Коридор. Первая дверь направо — перевязочная, вторая — мой кабинет. Прямо против двери — стол, за ним уже сидят два инвалида-регистратора с графлёной бумагой, перьями и чернильницами. Между ними садится Едейкин, тут же санитар Сидоренко с аппаратом Рива-Роччи. Справа от них на стульях сидят три пахана. Сероглазый широколицый украинец, смуглый узбек и приземистый пожилой рыжеватый мужчина в очках. Все трое — бывшие полковники: один бандеровских войск, другой — гитлеровского Мусульманского легиона, третий — власовского штаба.

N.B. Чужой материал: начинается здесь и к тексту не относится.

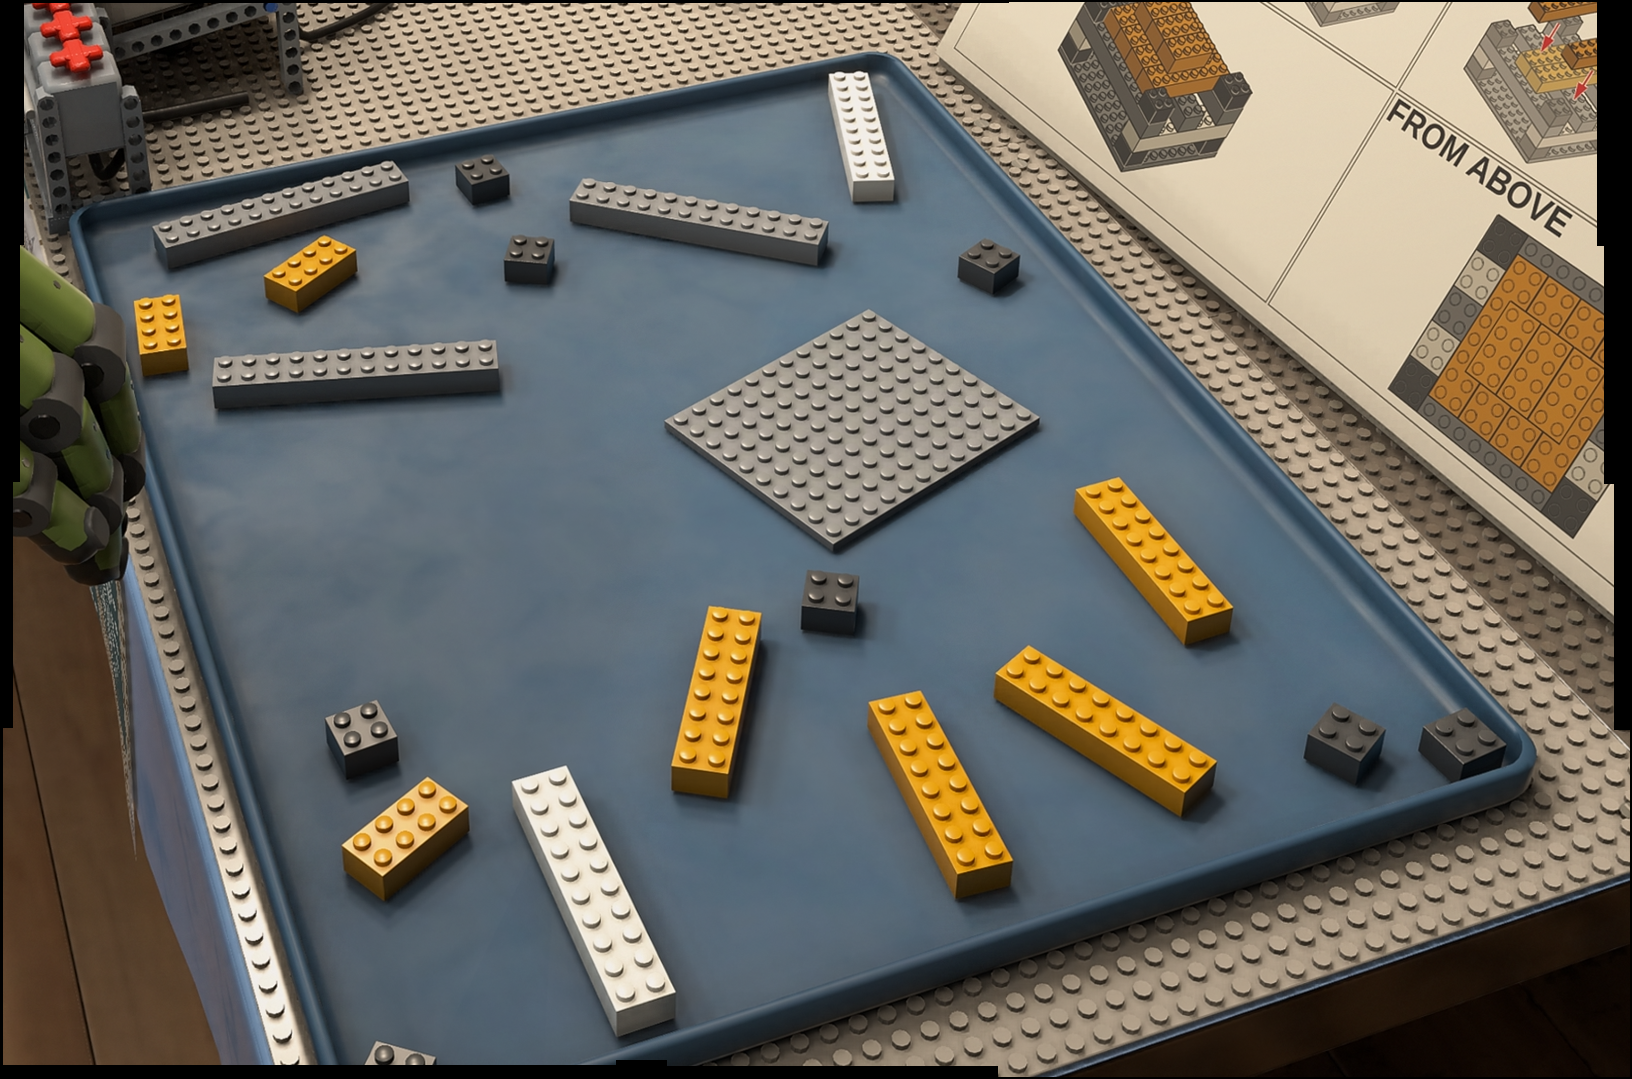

Это — признанные вожаки, их авторитет безусловен, их слово — закон. У каждого в кармане по железной гирьке в виде огурца — стукнет в сердце, и человек упадёт замертво без следов удара — вата телогрейки и бушлата всё скроет. Паханы охраняют меня и себя, свой авторитет, свою систему правления. Без их участия приём невозможен: работяги идут не столько за лечением, сколько за освобождением, идут с кулаками, палками, ножами и топорами, идут с твёрдым намерением выбить из врача включения своей фамилии в заветный список.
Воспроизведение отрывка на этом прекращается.